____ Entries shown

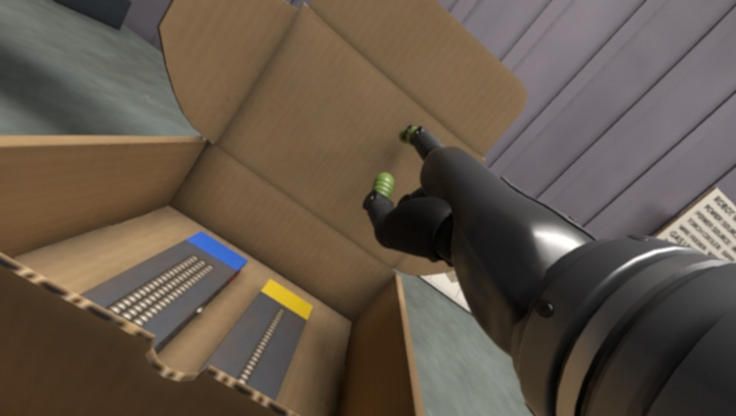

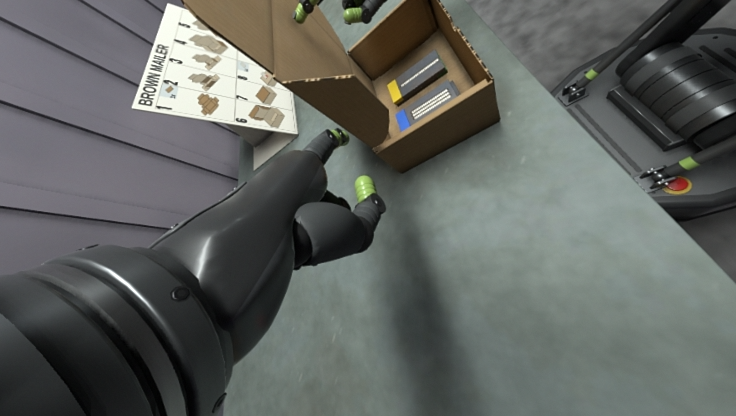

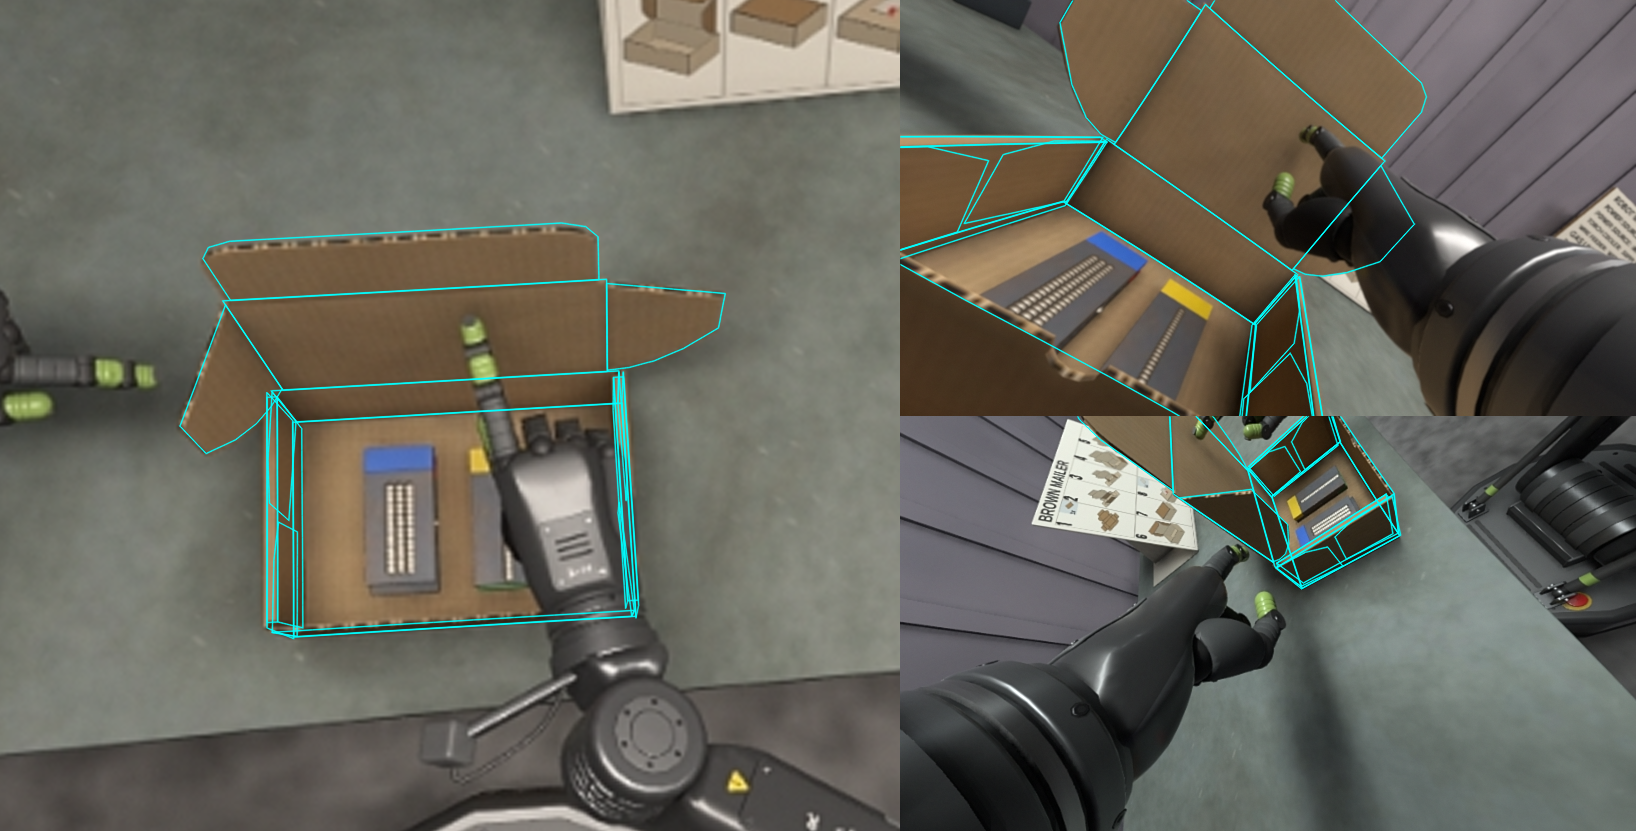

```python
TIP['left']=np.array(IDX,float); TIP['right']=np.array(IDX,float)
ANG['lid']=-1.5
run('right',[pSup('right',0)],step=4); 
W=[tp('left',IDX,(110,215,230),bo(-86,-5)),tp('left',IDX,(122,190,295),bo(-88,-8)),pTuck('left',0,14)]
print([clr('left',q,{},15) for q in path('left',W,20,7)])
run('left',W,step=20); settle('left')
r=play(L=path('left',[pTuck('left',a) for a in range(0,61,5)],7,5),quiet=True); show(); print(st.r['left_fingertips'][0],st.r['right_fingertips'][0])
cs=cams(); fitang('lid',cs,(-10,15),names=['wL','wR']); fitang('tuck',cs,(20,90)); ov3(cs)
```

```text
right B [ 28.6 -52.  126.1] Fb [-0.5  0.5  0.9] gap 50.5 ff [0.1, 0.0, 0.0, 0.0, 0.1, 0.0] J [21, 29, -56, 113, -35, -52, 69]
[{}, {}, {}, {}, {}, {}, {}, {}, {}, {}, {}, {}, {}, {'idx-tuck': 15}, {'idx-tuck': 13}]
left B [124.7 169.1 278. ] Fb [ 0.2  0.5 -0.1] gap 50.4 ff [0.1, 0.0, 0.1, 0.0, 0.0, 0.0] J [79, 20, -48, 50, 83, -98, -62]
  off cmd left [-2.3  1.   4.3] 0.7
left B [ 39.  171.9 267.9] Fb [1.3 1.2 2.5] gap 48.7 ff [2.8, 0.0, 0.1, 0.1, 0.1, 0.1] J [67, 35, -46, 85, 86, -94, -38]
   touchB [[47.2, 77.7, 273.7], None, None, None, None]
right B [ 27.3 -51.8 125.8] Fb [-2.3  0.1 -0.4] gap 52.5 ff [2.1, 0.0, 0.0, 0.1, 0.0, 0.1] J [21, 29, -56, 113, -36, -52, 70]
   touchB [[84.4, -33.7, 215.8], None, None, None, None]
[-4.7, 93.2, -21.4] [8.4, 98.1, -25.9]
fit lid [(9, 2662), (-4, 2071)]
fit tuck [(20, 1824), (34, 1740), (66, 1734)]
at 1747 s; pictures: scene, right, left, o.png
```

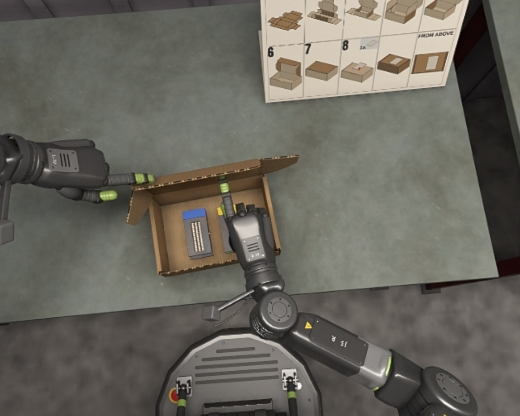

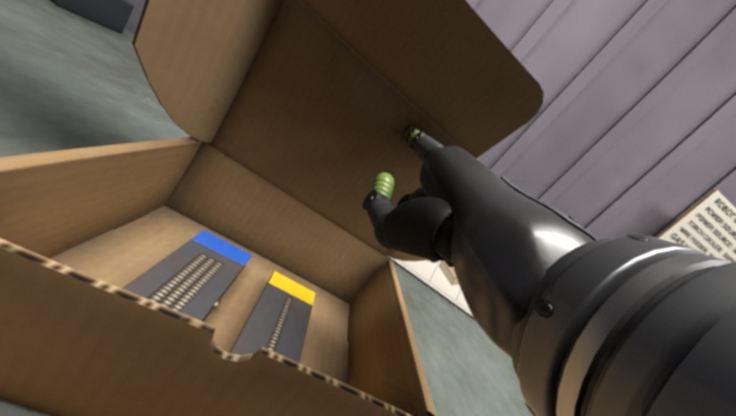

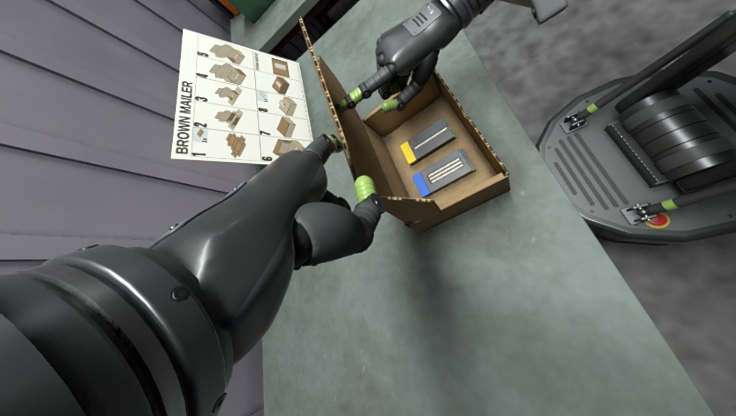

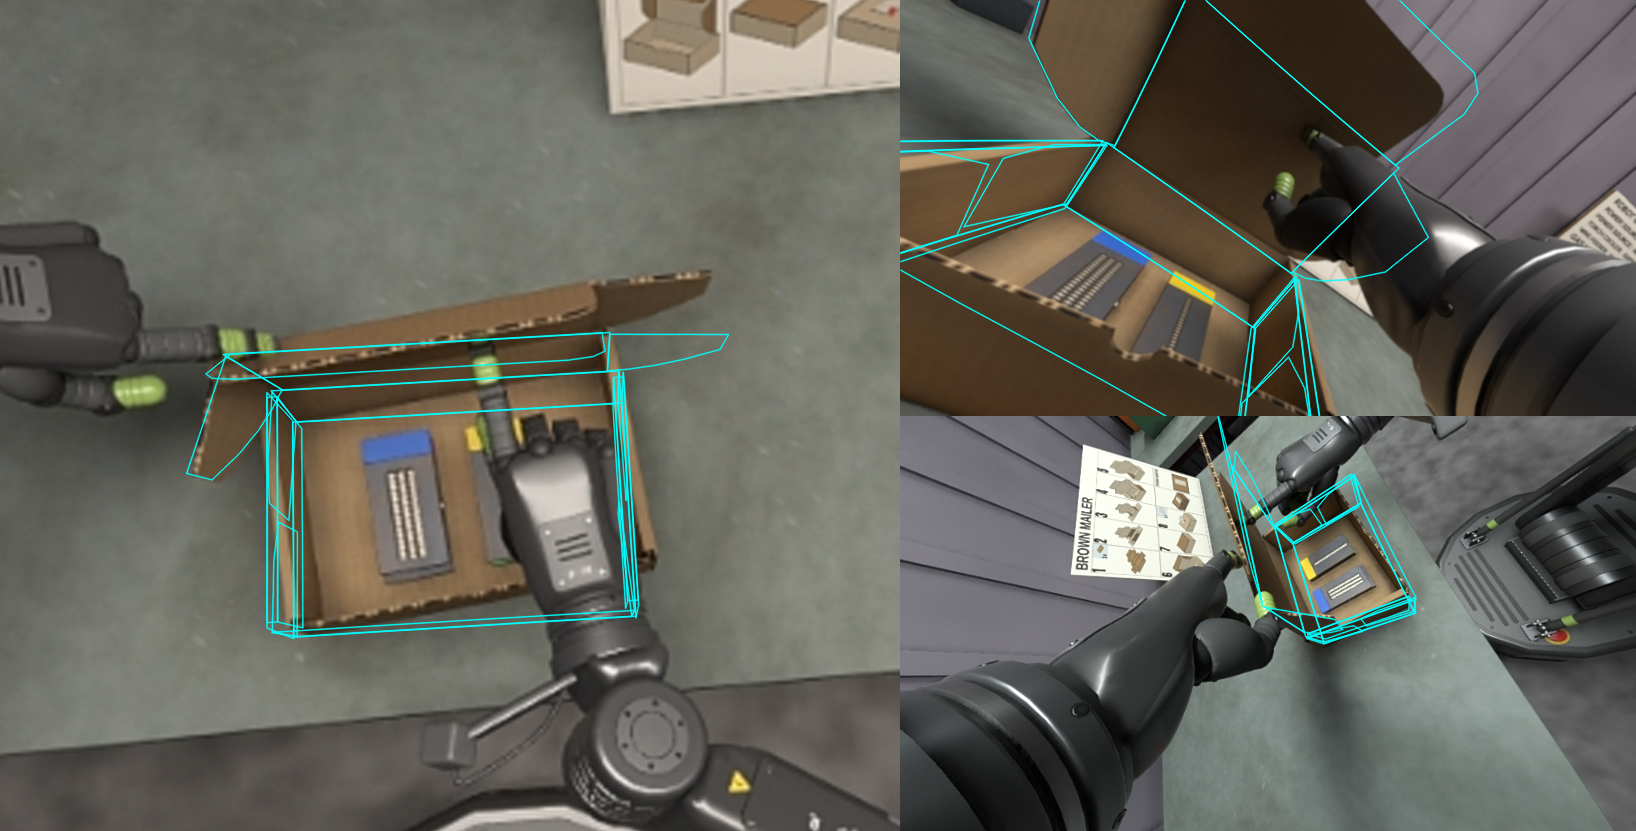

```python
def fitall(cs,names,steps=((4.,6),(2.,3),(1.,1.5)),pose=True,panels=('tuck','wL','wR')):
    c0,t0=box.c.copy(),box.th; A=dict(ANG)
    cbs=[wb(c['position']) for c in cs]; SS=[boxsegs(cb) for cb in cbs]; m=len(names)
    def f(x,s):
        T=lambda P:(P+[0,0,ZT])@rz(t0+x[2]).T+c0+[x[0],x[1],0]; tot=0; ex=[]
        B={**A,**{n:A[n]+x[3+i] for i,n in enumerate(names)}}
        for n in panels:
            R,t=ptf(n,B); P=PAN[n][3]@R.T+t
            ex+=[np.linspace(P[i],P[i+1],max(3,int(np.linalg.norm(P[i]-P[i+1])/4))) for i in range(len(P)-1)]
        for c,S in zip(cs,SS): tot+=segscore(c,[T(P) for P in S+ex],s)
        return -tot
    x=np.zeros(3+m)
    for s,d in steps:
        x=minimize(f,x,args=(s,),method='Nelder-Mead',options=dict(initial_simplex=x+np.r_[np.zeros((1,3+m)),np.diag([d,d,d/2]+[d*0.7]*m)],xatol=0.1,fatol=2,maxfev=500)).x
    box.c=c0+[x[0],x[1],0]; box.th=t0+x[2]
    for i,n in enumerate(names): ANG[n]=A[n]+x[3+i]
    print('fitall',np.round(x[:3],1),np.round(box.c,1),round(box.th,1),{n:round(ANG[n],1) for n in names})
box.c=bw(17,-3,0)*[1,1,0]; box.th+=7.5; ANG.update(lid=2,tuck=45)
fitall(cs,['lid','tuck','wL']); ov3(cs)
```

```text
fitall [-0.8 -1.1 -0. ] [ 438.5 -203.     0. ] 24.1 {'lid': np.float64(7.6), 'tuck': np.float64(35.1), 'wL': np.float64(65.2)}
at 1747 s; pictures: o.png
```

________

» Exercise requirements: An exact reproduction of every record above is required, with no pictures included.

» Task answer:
```python
TIP['left']=np.array(IDX,float); TIP['right']=np.array(IDX,float)
ANG['lid']=-1.5
run('right',[pSup('right',0)],step=4); 
W=[tp('left',IDX,(110,215,230),bo(-86,-5)),tp('left',IDX,(122,190,295),bo(-88,-8)),pTuck('left',0,14)]
print([clr('left',q,{},15) for q in path('left',W,20,7)])
run('left',W,step=20); settle('left')
r=play(L=path('left',[pTuck('left',a) for a in range(0,61,5)],7,5),quiet=True); show(); print(st.r['left_fingertips'][0],st.r['right_fingertips'][0])
cs=cams(); fitang('lid',cs,(-10,15),names=['wL','wR']); fitang('tuck',cs,(20,90)); ov3(cs)
```

```text
right B [ 28.6 -52.  126.1] Fb [-0.5  0.5  0.9] gap 50.5 ff [0.1, 0.0, 0.0, 0.0, 0.1, 0.0] J [21, 29, -56, 113, -35, -52, 69]
[{}, {}, {}, {}, {}, {}, {}, {}, {}, {}, {}, {}, {}, {'idx-tuck': 15}, {'idx-tuck': 13}]
left B [124.7 169.1 278. ] Fb [ 0.2  0.5 -0.1] gap 50.4 ff [0.1, 0.0, 0.1, 0.0, 0.0, 0.0] J [79, 20, -48, 50, 83, -98, -62]
  off cmd left [-2.3  1.   4.3] 0.7
left B [ 39.  171.9 267.9] Fb [1.3 1.2 2.5] gap 48.7 ff [2.8, 0.0, 0.1, 0.1, 0.1, 0.1] J [67, 35, -46, 85, 86, -94, -38]
   touchB [[47.2, 77.7, 273.7], None, None, None, None]
right B [ 27.3 -51.8 125.8] Fb [-2.3  0.1 -0.4] gap 52.5 ff [2.1, 0.0, 0.0, 0.1, 0.0, 0.1] J [21, 29, -56, 113, -36, -52, 70]
   touchB [[84.4, -33.7, 215.8], None, None, None, None]
[-4.7, 93.2, -21.4] [8.4, 98.1, -25.9]
fit lid [(9, 2662), (-4, 2071)]
fit tuck [(20, 1824), (34, 1740), (66, 1734)]
at 1747 s; pictures: scene, right, left, o.png
```





```python
def fitall(cs,names,steps=((4.,6),(2.,3),(1.,1.5)),pose=True,panels=('tuck','wL','wR')):
    c0,t0=box.c.copy(),box.th; A=dict(ANG)
    cbs=[wb(c['position']) for c in cs]; SS=[boxsegs(cb) for cb in cbs]; m=len(names)
    def f(x,s):
        T=lambda P:(P+[0,0,ZT])@rz(t0+x[2]).T+c0+[x[0],x[1],0]; tot=0; ex=[]
        B={**A,**{n:A[n]+x[3+i] for i,n in enumerate(names)}}
        for n in panels:
            R,t=ptf(n,B); P=PAN[n][3]@R.T+t
            ex+=[np.linspace(P[i],P[i+1],max(3,int(np.linalg.norm(P[i]-P[i+1])/4))) for i in range(len(P)-1)]
        for c,S in zip(cs,SS): tot+=segscore(c,[T(P) for P in S+ex],s)
        return -tot
    x=np.zeros(3+m)
    for s,d in steps:
        x=minimize(f,x,args=(s,),method='Nelder-Mead',options=dict(initial_simplex=x+np.r_[np.zeros((1,3+m)),np.diag([d,d,d/2]+[d*0.7]*m)],xatol=0.1,fatol=2,maxfev=500)).x
    box.c=c0+[x[0],x[1],0]; box.th=t0+x[2]
    for i,n in enumerate(names): ANG[n]=A[n]+x[3+i]
    print('fitall',np.round(x[:3],1),np.round(box.c,1),round(box.th,1),{n:round(ANG[n],1) for n in names})
box.c=bw(17,-3,0)*[1,1,0]; box.th+=7.5; ANG.update(lid=2,tuck=45)
fitall(cs,['lid','tuck','wL']); ov3(cs)
```

```text
fitall [-0.8 -1.1 -0. ] [ 438.5 -203.     0. ] 24.1 {'lid': np.float64(7.6), 'tuck': np.float64(35.1), 'wL': np.float64(65.2)}
at 1747 s; pictures: o.png
```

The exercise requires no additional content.